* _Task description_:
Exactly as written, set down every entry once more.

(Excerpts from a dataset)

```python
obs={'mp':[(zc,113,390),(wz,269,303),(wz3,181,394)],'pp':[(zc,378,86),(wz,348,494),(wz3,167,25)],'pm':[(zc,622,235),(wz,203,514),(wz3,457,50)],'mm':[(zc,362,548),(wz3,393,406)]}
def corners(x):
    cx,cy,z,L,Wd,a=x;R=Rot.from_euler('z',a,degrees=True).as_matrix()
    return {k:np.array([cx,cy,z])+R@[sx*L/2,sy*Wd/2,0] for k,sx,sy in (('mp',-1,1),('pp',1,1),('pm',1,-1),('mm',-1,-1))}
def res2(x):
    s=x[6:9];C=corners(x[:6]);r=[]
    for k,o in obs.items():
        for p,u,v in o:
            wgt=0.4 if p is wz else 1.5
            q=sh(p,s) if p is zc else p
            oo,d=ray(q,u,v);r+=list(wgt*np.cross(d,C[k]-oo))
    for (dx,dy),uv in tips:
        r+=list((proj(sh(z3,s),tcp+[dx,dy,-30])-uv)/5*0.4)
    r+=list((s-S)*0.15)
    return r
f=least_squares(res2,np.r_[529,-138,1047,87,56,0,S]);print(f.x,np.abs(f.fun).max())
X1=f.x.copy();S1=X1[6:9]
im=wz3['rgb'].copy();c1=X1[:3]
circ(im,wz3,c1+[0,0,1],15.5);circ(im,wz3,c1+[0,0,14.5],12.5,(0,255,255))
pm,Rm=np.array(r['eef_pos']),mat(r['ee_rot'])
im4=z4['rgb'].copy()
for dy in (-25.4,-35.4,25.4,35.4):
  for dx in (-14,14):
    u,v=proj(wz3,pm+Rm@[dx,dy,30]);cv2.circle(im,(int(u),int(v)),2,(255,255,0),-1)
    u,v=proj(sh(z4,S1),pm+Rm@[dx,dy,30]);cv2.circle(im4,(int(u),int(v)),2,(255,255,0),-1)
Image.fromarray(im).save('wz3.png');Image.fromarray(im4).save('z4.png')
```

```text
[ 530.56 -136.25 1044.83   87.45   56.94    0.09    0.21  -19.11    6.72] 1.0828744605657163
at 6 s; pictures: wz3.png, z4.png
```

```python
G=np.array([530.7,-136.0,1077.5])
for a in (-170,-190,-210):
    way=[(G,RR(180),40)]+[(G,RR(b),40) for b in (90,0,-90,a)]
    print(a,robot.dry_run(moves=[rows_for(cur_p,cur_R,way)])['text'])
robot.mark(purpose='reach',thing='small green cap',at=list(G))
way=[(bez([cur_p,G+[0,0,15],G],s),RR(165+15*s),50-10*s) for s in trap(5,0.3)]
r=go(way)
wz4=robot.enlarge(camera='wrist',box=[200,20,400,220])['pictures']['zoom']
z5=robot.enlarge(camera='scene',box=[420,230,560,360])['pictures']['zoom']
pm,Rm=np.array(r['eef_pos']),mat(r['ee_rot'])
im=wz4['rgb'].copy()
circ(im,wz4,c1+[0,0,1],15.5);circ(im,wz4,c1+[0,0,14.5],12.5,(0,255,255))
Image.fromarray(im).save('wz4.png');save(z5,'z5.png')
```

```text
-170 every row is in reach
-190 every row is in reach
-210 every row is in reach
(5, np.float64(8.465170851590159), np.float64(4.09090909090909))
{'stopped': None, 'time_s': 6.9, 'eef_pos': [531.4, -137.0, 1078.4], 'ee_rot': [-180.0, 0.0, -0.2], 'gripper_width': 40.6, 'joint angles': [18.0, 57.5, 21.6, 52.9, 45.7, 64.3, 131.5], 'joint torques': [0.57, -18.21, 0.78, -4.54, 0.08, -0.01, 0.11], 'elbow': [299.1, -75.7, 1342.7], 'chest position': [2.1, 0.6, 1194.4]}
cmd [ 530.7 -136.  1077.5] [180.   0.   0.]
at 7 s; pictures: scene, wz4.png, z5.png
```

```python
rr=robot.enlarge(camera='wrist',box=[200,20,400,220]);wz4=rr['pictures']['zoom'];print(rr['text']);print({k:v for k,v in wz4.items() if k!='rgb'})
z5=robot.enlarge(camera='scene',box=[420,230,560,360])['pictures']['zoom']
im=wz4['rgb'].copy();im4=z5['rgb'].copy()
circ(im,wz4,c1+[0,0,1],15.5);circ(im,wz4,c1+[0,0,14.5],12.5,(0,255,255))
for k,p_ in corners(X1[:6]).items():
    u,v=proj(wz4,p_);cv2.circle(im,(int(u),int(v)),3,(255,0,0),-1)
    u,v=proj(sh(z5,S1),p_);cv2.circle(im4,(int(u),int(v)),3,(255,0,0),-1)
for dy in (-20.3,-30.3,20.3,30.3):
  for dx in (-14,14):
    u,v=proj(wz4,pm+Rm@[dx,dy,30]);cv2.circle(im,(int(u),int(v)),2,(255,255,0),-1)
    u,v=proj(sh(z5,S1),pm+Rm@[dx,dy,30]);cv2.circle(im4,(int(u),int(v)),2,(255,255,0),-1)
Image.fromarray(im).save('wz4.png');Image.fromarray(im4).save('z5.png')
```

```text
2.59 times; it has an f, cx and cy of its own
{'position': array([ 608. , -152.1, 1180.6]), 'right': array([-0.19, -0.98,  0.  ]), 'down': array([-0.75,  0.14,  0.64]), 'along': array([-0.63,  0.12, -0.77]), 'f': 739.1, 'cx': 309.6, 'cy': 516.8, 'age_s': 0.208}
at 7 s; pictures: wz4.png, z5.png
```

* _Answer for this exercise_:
```python
obs={'mp':[(zc,113,390),(wz,269,303),(wz3,181,394)],'pp':[(zc,378,86),(wz,348,494),(wz3,167,25)],'pm':[(zc,622,235),(wz,203,514),(wz3,457,50)],'mm':[(zc,362,548),(wz3,393,406)]}
def corners(x):
    cx,cy,z,L,Wd,a=x;R=Rot.from_euler('z',a,degrees=True).as_matrix()
    return {k:np.array([cx,cy,z])+R@[sx*L/2,sy*Wd/2,0] for k,sx,sy in (('mp',-1,1),('pp',1,1),('pm',1,-1),('mm',-1,-1))}
def res2(x):
    s=x[6:9];C=corners(x[:6]);r=[]
    for k,o in obs.items():
        for p,u,v in o:
            wgt=0.4 if p is wz else 1.5
            q=sh(p,s) if p is zc else p
            oo,d=ray(q,u,v);r+=list(wgt*np.cross(d,C[k]-oo))
    for (dx,dy),uv in tips:
        r+=list((proj(sh(z3,s),tcp+[dx,dy,-30])-uv)/5*0.4)
    r+=list((s-S)*0.15)
    return r
f=least_squares(res2,np.r_[529,-138,1047,87,56,0,S]);print(f.x,np.abs(f.fun).max())
X1=f.x.copy();S1=X1[6:9]
im=wz3['rgb'].copy();c1=X1[:3]
circ(im,wz3,c1+[0,0,1],15.5);circ(im,wz3,c1+[0,0,14.5],12.5,(0,255,255))
pm,Rm=np.array(r['eef_pos']),mat(r['ee_rot'])
im4=z4['rgb'].copy()
for dy in (-25.4,-35.4,25.4,35.4):
  for dx in (-14,14):
    u,v=proj(wz3,pm+Rm@[dx,dy,30]);cv2.circle(im,(int(u),int(v)),2,(255,255,0),-1)
    u,v=proj(sh(z4,S1),pm+Rm@[dx,dy,30]);cv2.circle(im4,(int(u),int(v)),2,(255,255,0),-1)
Image.fromarray(im).save('wz3.png');Image.fromarray(im4).save('z4.png')
```

```text
[ 530.56 -136.25 1044.83   87.45   56.94    0.09    0.21  -19.11    6.72] 1.0828744605657163
at 6 s; pictures: wz3.png, z4.png
```

```python
G=np.array([530.7,-136.0,1077.5])
for a in (-170,-190,-210):
    way=[(G,RR(180),40)]+[(G,RR(b),40) for b in (90,0,-90,a)]
    print(a,robot.dry_run(moves=[rows_for(cur_p,cur_R,way)])['text'])
robot.mark(purpose='reach',thing='small green cap',at=list(G))
way=[(bez([cur_p,G+[0,0,15],G],s),RR(165+15*s),50-10*s) for s in trap(5,0.3)]
r=go(way)
wz4=robot.enlarge(camera='wrist',box=[200,20,400,220])['pictures']['zoom']
z5=robot.enlarge(camera='scene',box=[420,230,560,360])['pictures']['zoom']
pm,Rm=np.array(r['eef_pos']),mat(r['ee_rot'])
im=wz4['rgb'].copy()
circ(im,wz4,c1+[0,0,1],15.5);circ(im,wz4,c1+[0,0,14.5],12.5,(0,255,255))
Image.fromarray(im).save('wz4.png');save(z5,'z5.png')
```

```text
-170 every row is in reach
-190 every row is in reach
-210 every row is in reach
(5, np.float64(8.465170851590159), np.float64(4.09090909090909))
{'stopped': None, 'time_s': 6.9, 'eef_pos': [531.4, -137.0, 1078.4], 'ee_rot': [-180.0, 0.0, -0.2], 'gripper_width': 40.6, 'joint angles': [18.0, 57.5, 21.6, 52.9, 45.7, 64.3, 131.5], 'joint torques': [0.57, -18.21, 0.78, -4.54, 0.08, -0.01, 0.11], 'elbow': [299.1, -75.7, 1342.7], 'chest position': [2.1, 0.6, 1194.4]}
cmd [ 530.7 -136.  1077.5] [180.   0.   0.]
at 7 s; pictures: scene, wz4.png, z5.png
```

```python
rr=robot.enlarge(camera='wrist',box=[200,20,400,220]);wz4=rr['pictures']['zoom'];print(rr['text']);print({k:v for k,v in wz4.items() if k!='rgb'})
z5=robot.enlarge(camera='scene',box=[420,230,560,360])['pictures']['zoom']
im=wz4['rgb'].copy();im4=z5['rgb'].copy()
circ(im,wz4,c1+[0,0,1],15.5);circ(im,wz4,c1+[0,0,14.5],12.5,(0,255,255))
for k,p_ in corners(X1[:6]).items():
    u,v=proj(wz4,p_);cv2.circle(im,(int(u),int(v)),3,(255,0,0),-1)
    u,v=proj(sh(z5,S1),p_);cv2.circle(im4,(int(u),int(v)),3,(255,0,0),-1)
for dy in (-20.3,-30.3,20.3,30.3):
  for dx in (-14,14):
    u,v=proj(wz4,pm+Rm@[dx,dy,30]);cv2.circle(im,(int(u),int(v)),2,(255,255,0),-1)
    u,v=proj(sh(z5,S1),pm+Rm@[dx,dy,30]);cv2.circle(im4,(int(u),int(v)),2,(255,255,0),-1)
Image.fromarray(im).save('wz4.png');Image.fromarray(im4).save('z5.png')
```

```text
2.59 times; it has an f, cx and cy of its own
{'position': array([ 608. , -152.1, 1180.6]), 'right': array([-0.19, -0.98,  0.  ]), 'down': array([-0.75,  0.14,  0.64]), 'along': array([-0.63,  0.12, -0.77]), 'f': 739.1, 'cx': 309.6, 'cy': 516.8, 'age_s': 0.208}
at 7 s; pictures: wz4.png, z5.png
```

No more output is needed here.